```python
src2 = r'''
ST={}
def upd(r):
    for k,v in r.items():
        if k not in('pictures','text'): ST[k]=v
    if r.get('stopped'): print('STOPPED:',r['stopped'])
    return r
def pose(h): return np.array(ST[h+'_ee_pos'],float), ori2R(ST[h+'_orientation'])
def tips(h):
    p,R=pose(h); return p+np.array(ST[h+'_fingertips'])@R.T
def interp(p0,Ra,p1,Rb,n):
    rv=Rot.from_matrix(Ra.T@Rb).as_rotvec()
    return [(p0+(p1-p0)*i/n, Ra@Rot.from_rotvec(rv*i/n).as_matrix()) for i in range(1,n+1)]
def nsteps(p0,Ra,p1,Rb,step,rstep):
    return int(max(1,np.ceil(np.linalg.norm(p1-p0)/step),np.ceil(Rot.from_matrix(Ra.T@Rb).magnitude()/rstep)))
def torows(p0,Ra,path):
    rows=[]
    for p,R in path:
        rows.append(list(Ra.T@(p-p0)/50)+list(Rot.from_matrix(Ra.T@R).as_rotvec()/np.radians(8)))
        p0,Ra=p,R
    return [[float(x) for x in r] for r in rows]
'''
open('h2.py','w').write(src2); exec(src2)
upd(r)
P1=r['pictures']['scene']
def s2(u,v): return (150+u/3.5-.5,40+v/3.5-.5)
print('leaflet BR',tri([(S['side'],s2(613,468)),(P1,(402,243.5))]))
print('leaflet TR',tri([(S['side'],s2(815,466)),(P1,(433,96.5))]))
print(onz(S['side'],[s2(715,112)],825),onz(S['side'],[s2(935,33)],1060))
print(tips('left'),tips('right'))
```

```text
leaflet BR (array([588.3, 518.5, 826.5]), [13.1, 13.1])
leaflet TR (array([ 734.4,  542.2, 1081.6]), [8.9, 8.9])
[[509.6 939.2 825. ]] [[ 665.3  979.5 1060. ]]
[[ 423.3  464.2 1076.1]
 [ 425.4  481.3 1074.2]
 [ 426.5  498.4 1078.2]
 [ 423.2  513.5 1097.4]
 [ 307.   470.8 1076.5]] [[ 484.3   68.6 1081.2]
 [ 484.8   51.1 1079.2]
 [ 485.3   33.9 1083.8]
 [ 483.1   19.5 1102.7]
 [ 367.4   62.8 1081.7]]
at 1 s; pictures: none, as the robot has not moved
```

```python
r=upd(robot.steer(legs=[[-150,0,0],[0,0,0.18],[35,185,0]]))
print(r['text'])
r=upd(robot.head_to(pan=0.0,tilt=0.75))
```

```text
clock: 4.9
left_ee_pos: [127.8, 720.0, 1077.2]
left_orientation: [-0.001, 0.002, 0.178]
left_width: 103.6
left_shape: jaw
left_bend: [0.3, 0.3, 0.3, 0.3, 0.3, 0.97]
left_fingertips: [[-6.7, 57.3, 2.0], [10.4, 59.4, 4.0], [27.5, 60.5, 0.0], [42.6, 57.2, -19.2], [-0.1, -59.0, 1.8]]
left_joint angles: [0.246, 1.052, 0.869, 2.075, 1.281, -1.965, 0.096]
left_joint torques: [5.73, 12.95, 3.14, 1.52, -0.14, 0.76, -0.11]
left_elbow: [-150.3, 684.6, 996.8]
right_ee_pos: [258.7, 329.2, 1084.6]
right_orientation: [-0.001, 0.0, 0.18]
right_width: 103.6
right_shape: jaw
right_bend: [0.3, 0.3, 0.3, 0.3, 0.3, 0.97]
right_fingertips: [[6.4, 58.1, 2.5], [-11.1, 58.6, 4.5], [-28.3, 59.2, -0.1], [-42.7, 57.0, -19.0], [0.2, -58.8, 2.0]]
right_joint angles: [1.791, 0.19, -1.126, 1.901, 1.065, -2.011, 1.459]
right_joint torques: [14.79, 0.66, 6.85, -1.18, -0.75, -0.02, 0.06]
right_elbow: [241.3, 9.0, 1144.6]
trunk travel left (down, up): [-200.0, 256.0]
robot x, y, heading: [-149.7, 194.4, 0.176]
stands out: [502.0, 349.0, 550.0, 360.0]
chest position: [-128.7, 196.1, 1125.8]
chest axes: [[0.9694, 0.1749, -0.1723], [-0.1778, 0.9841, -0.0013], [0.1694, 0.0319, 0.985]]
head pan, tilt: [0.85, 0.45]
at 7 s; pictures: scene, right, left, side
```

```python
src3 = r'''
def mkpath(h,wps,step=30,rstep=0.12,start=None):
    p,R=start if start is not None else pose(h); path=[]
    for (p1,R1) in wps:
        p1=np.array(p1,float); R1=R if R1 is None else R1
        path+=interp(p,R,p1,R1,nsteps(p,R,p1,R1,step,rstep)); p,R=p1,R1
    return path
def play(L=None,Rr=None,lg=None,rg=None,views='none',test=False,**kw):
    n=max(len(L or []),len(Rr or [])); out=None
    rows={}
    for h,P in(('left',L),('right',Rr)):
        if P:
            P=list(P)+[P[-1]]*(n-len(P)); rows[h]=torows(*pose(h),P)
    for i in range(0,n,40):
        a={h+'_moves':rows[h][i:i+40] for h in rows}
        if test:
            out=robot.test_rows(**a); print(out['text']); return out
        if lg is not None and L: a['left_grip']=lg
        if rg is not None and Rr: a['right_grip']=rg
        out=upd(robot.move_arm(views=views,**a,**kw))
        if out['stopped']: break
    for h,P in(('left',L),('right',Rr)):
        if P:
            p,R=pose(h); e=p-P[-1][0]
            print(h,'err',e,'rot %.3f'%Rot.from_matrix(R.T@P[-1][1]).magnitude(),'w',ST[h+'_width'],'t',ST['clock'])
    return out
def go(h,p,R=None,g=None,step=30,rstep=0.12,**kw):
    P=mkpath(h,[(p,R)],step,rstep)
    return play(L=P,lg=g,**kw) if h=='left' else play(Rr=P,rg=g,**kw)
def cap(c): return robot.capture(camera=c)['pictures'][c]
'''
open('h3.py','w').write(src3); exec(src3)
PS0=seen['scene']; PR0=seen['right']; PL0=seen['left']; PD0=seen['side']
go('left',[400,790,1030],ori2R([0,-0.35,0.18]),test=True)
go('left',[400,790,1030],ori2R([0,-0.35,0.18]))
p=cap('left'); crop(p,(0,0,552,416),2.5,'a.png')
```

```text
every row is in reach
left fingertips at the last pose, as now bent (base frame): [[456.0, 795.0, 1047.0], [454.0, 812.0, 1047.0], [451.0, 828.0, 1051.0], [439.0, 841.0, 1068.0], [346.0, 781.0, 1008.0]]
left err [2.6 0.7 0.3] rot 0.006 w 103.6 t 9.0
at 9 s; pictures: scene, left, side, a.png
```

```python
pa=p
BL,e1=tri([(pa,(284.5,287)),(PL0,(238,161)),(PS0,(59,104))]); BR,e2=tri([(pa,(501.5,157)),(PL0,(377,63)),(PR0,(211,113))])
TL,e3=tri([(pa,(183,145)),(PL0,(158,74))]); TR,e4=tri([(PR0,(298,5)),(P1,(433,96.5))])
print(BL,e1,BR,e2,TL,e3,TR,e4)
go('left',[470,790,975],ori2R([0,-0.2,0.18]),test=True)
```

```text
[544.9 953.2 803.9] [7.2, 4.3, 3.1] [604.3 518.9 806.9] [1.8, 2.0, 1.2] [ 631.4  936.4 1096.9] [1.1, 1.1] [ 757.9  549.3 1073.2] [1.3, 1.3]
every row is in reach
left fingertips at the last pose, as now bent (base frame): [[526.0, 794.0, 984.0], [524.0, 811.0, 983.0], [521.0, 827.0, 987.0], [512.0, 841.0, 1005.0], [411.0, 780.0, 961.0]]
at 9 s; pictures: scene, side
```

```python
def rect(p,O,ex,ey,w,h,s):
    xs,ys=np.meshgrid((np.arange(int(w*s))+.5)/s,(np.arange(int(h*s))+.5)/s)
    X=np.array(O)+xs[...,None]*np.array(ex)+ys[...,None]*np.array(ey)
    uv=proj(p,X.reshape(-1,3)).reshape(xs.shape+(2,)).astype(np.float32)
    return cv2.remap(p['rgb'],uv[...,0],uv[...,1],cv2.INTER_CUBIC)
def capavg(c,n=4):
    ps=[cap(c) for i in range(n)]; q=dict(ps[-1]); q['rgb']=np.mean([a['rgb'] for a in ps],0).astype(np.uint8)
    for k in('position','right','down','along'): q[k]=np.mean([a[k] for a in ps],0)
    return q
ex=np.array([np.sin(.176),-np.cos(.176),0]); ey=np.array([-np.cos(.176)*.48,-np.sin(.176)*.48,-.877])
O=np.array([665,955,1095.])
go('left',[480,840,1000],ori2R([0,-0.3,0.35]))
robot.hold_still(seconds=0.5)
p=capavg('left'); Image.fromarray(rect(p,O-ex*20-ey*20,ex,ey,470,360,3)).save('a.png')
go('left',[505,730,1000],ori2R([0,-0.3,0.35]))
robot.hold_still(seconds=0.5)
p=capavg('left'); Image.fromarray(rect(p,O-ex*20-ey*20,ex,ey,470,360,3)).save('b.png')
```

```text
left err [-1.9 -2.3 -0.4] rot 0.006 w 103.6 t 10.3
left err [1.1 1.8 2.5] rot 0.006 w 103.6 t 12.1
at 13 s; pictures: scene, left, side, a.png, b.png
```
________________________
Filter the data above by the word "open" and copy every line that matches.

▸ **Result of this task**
open('h2.py','w').write(src2); exec(src2)
open('h3.py','w').write(src3); exec(src3)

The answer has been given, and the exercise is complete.